Мария не то чтобы устает, ходит, целый день работает, а в мозгу все проносятся, ворошатся бесконечные, как и в жизни, Толькины крики, шебутня. Голова не сдюживает. Она даже несколько раз пробовала подсыпать мужу в вино «сонного порошка». Подмешивала положенную дозу, потом двойную, тройную — хуже еще, однако, бегает, орет! Что для него это зелье? Толька берет в руки проводки с напряжением в двести двадцать вольт — и ничего, улыбается. На свадьбе у Марииной сестры набил стекла, плясал на нем босой и кричал: «Я ёг!» И в самом деле — ни одного пореза. Босиком же, в одних носках, он может забежать зимой к соседям или после скандала, разгоряченный, голый по пояс, проскакивает вдоль переулка до колодца, добывает ведро ледяной воды и окатывает себя — освежается. Прикрякнет — и обратно!
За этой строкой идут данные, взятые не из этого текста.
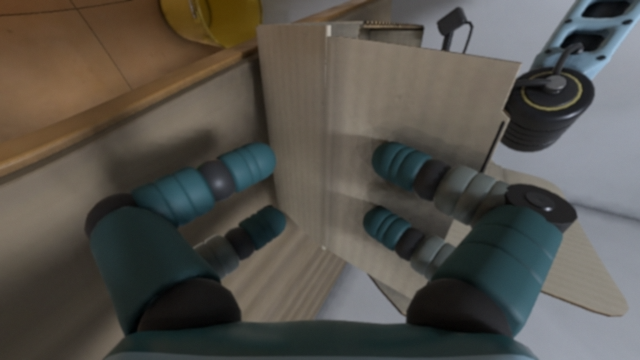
Пацаны в переулке — в лежку от смеха. Или явился с выбитым глазом — знатки глаза нет, кровавый рубец, она ему: «Иди в больницу». Соседи все: «Сходи, Толька, в больницу, останешься косой». А он: «Ну и хрен с ним. Не слепой и ладно, все рулем!» Но через пару дней глаз появился, лишь у самой переносицы оставалось несколько крапинок, а спустя неделю очистился вовсе.
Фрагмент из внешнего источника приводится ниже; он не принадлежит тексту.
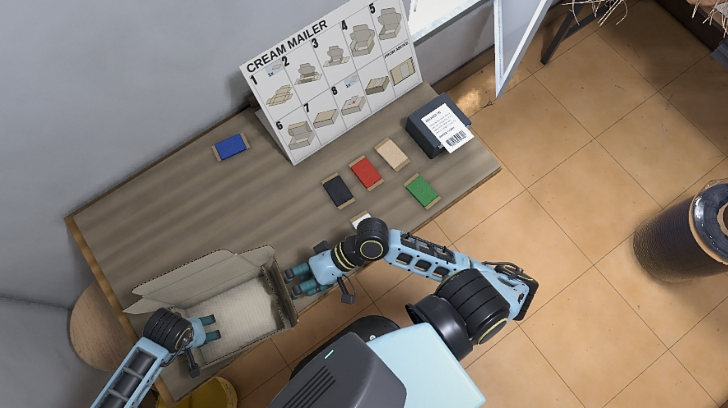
Мария поставила жарить картошку, расчесывает перед зеркалом длинные, тяжелые волосы, заплетает, укладывает венчиком вокруг головы. И удивляется, глядя на себя: на лице нет особой утомленности, оно спокойно, благодушно. Кожа гладкая, чистая, лишь под глазами темные полудужки, не очень заметные. Вообще вид у нее — пышущая здоровьем женщина: в меру полная, с мягкими движениями, розовощекая. Мария немного стыдится того приятного чувства, которое не перестает замечать, пробегает радостью и откликается тоской: она выглядит гораздо моложе своих сорока шести.
За стеной, в отцовской половине дома, громко заиграло радио. Скоро звук приглушается — проснулся Николай, брат.
…Николай с утра ощущает себя кусочком помойки или размазанным по пепельнице окурком. Бывает такое. И часто. Мучает презрение к себе, вчерашнему, брезгливость. Он морщится, стискивает челюсти, утыкается взглядом в пустоту, мысленно повторяет: «Хватит, надо начинать новую жизнь. Что-то надо делать». И тут же вырастает стена: «Что делать? Какую такую новую? Семьи нет, нет и любимого дела…» В свое время долго искал его: закончил одно профтехучилище, другое, техникум, стал работать преподавателем сварочного дела. Старался, отдавал все, что в силах, и потихоньку доходило: не его это занятие. Он многое мог сам, один, но с людьми часто замыкался. С болью отмечал: не всегда умеет точно высказать свои мысли. Порой и сам в них путается. А иногда казалось: доходчиво говорит, верно — а все равно никому не интересно. Не находилось общего языка и с коллегами-преподавателями, удивляло и злило: люди, взявшиеся воспитывать ребят, занимаются склоками, озабочены в основном деньгами, вещами, не гнушаются блатом… Ушел на производство рядовым сварщиком. Здесь было лучше, легче. И заработок больше. Но копилось другое: чувство пустоты, неполноценности затрачиваемого времени. Он и работал как-то отстранение: руки трудятся, а голова живет отдельно. Понималось: и это не его. Иного хотелось. А чего? Чего?! И, притупляя разъедающую душу тоску и боль, постепенно научился оставаться один на один с бутылкой…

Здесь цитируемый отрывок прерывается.